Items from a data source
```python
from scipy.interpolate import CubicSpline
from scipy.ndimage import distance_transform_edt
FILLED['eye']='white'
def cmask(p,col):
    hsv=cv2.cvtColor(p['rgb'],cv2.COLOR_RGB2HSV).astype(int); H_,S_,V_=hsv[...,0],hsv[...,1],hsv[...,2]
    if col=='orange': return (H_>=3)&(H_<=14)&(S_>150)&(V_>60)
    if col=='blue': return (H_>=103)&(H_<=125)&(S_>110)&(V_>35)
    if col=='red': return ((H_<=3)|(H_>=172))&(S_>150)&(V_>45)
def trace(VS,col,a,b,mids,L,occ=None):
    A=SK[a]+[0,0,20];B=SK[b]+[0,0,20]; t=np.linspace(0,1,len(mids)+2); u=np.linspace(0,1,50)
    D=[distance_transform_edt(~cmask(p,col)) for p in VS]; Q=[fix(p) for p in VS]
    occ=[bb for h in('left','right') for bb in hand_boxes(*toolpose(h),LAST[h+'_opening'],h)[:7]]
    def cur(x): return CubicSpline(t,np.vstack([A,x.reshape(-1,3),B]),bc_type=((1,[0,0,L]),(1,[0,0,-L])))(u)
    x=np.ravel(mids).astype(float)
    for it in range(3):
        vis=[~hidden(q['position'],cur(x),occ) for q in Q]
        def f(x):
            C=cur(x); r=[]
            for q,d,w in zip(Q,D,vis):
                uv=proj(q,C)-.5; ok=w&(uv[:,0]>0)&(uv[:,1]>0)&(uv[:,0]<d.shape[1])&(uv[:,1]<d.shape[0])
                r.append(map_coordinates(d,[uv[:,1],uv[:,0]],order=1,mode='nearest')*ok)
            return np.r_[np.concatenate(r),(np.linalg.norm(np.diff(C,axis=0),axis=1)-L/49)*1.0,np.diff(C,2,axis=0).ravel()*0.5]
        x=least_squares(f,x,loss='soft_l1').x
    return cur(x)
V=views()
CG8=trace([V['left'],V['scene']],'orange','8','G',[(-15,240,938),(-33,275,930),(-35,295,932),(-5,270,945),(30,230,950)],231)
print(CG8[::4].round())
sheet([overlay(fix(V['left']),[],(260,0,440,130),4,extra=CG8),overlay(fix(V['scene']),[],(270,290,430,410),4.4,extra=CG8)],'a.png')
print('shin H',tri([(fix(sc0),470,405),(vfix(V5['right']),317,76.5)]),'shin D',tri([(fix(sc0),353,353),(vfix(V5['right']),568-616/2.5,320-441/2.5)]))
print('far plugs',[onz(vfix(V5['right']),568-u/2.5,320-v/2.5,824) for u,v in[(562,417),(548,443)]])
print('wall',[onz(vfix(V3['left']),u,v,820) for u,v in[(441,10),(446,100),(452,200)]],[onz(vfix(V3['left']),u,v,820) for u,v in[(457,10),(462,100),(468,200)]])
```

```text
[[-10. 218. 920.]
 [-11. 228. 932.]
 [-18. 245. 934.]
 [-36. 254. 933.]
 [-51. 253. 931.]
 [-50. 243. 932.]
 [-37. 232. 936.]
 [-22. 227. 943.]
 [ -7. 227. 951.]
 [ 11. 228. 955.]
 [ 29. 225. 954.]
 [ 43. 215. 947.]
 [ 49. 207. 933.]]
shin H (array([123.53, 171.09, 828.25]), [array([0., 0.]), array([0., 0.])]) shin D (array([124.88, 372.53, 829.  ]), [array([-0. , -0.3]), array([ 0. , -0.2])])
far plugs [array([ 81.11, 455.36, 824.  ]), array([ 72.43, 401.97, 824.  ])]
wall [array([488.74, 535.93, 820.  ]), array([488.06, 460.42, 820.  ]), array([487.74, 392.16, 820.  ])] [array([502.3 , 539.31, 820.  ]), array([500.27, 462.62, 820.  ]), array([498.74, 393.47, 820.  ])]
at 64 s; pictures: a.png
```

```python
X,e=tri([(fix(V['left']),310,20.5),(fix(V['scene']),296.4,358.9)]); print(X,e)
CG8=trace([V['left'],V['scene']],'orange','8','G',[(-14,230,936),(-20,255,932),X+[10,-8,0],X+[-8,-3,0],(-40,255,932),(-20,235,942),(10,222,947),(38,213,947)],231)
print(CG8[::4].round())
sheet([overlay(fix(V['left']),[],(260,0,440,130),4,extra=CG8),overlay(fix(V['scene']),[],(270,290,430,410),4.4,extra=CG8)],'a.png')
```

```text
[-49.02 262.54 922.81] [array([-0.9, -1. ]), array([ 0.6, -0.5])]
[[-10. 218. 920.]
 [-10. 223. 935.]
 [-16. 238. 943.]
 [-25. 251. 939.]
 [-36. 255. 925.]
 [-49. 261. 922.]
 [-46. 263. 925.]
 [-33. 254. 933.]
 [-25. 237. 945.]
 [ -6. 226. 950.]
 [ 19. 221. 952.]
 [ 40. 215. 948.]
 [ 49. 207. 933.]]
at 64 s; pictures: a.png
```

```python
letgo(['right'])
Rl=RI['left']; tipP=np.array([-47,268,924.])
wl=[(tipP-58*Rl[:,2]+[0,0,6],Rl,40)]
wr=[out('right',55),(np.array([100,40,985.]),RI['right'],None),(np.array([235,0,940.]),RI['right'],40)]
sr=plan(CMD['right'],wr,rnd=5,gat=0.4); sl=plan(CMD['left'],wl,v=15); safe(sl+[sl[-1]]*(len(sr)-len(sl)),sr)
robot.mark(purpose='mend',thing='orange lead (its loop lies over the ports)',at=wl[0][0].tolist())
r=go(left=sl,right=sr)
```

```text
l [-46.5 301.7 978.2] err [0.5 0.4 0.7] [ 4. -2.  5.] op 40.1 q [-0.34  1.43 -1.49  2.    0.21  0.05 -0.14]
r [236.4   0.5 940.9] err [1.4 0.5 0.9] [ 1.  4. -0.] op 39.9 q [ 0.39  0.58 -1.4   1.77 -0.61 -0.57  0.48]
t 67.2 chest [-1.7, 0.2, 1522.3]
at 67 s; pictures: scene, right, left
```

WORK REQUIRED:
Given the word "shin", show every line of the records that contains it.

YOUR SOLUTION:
print('shin H',tri([(fix(sc0),470,405),(vfix(V5['right']),317,76.5)]),'shin D',tri([(fix(sc0),353,353),(vfix(V5['right']),568-616/2.5,320-441/2.5)]))
shin H (array([123.53, 171.09, 828.25]), [array([0., 0.]), array([0., 0.])]) shin D (array([124.88, 372.53, 829.  ]), [array([-0. , -0.3]), array([ 0. , -0.2])])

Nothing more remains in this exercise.